現在李家除了他兒子,還有誰适合當世子的。對了,得先把魏和的姓給改過來。想着這些,李靓的眼中射出得意的光芒。
楊氏不想繞着她這個話題轉,又轉了話題:“魏和今年十五了,也是到了該說親的時候了,姐姐可有看中哪家的閨女?”
自從李靓回到京城,和京城的貴夫人走的相當近,誰家的是非八卦她不知道?怕是哪家的小姐有情郎,她也是打聽的一清二楚。

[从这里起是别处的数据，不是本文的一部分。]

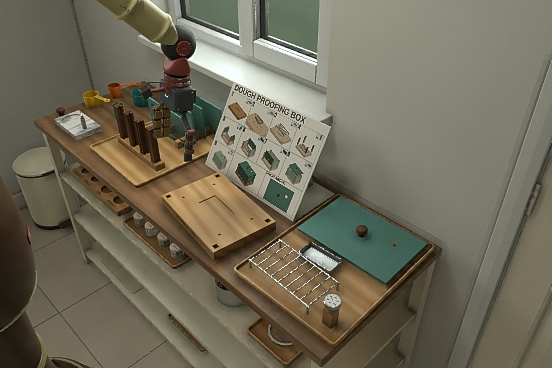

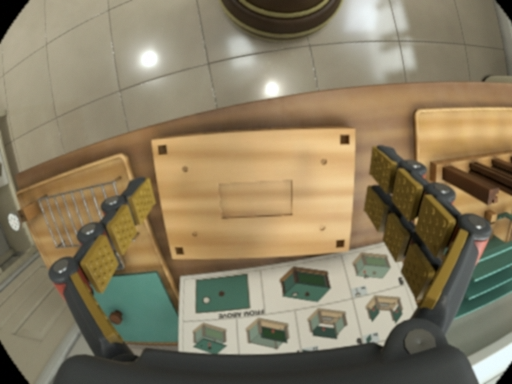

“咱們魏和是齊王的表哥,選的親家也不能丢了齊王的臉是不是?我聽說南平侯府的大小姐還沒出閣。”
“南平侯府的大小姐今年十八了。”大姐姐開口。
“十八怎麽了?那也是侯府的小姐,就算二十八了也是香的,而且女大三抱金磚,這多好。”李靓不以為然。十八了還沒嫁出去,肯定是人太醜,但只要有身份,人醜點又有什麽關系。
“這南平侯世子是靜王伴讀,南平侯自然是靜王那系的人,朝中如今的局勢雖然太子的儲君之位很穩,但靜王的人氣卻是很高,姐姐莫要打南平侯府小姐的主意。”楊氏皺眉提醒。
“那又如何?說不定南平侯府小姐跟我們魏和結了親,南平侯府就改支持太子了。”李靓随即又笑了,“不過我也是說說,我們魏和身份高貴,也不是非南平侯府小姐不可的。恭王家的郡主和魏和年紀相同,也是不錯的。……還有韓将軍的女兒……還有……”
楊氏搖頭,她可不知道魏和的身份高貴在哪裏了。
馬車到了相國寺,李靓的喋喋不休終于停了。
相國寺內香火旺盛,衆人拜了佛,便去求簽。李靓一看自己求的是一支上簽,心裏高興極了,趕忙去一邊找和尚解簽。
和尚結果簽問:“不知夫人求的是什麽?”
“我求姻緣。”
“可有所求之人的八字?”
“有。”李靓把自己的生辰八字報出來,“如何?”
“此簽求姻緣乃花好月圓,夫妻恩愛,但……”和尚頓了頓。
“但什麽?”李靓一聽花好月圓,心裏更加高興了,可和尚的下半句吊的她心裏着急。
“但是姻緣雖好,卻年數不長,并非丈夫有異心,而是他英年早逝。”
“你……我求的是二婚。”李靓尴尬的提醒。
楊氏站在她旁邊,聽着越發覺得好笑,她以前也沒覺得李靓這麽蠢,自從墨染提醒了她李靓和方桐的事情之後,楊氏覺得自己怎麽看李靓都不順眼。